Selon un communiqué assez évasif du ministère de la défense italien, publié mardi en fin de journée, le commandant de l’Armée nationale libyenne s’est entretenu avec la ministre de la défense italienne, Roberta Pinotti, de « la stabilisation de la Libye, la lutte contre le terrorisme international et le contrôle des flux migratoires », tandis qu’étaient réaffirmés le soutien de Rome aux initiatives de réconciliation nationale menées par les Nations unies et l’injonction à ce que le règlement du conflit opposant le chef militaire au gouvernement de Tripoli, soutenu par la communauté internationale, se fasse hors de tout recours à une « solution militaire ». De source diplomatique, la protection des sites du groupe énergétique ENI, très implanté dans la région, a également été évoquée.

Rupture

Pour discrète qu’elle ait été, la visite du maréchal Haftar n’en marque pas moins la concrétisation d’une rupture. Il y a trois mois encore, l’Italie excluait formellement de considérer ce chef militaire comme un interlocuteur à part entière. Ce refus était d’autant plus vif que le maréchal Haftar, qui contrôle la Cyrénaïque, une région traditionnellement hostile à l’influence de l’ancienne puissance coloniale italienne, était vu avant tout comme l’homme des Egyptiens. Or les relations entre Rome et Le Caire étaient au plus mal, depuis la mort suspecte de l’étudiant Giulio Regeni, début 2016, sur lequel Le Caire refuse toujours de faire toute la lumière.

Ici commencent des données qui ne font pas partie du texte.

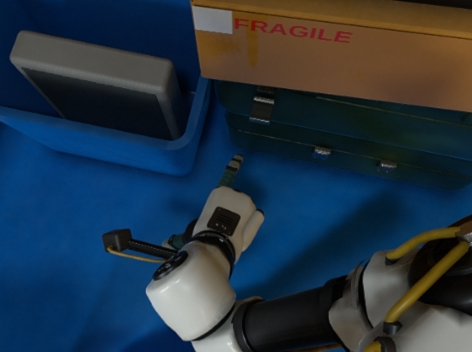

L’initiative française de la fin du mois de juillet, aboutissant à une rencontre entre Khalifa Haftar et le dirigeant du gouvernement « officiel » de Tripoli, Faïez Sarraj, à La Celle-Saint-Cloud (Yvelines), ressentie comme une mauvaise manière par l’Italie, aura été un des déclencheurs de ce virage. L’ambassadeur italien en Egypte a été renvoyé au Caire en août. Début septembre, le ministre de l’intérieur Marco Minniti, ancien chef des services secrets et grand architecte du plan italien pour stopper les flux migratoires au départ des côtes libyennes, a fait une visite discrète mais très remarquée au maréchal Haftar, dans sa ville de Benghazi. Ce dernier, qui se présente comme un nationaliste intransigeant, avait, en effet, protesté contre l’accord, signé par le gouvernement d’union nationale de M. Sarraj, permettant aux navires militaires italiens d’intervenir dans les eaux territoriales libyennes, dans le cadre de la lutte contre les passeurs et l’immigration clandestine. Pour espérer faire tenir l’accord fragile et controversé qui a permis le spectaculaire ralentissement des départs en mer depuis la Libye, Rome ne néglige aucun soutien.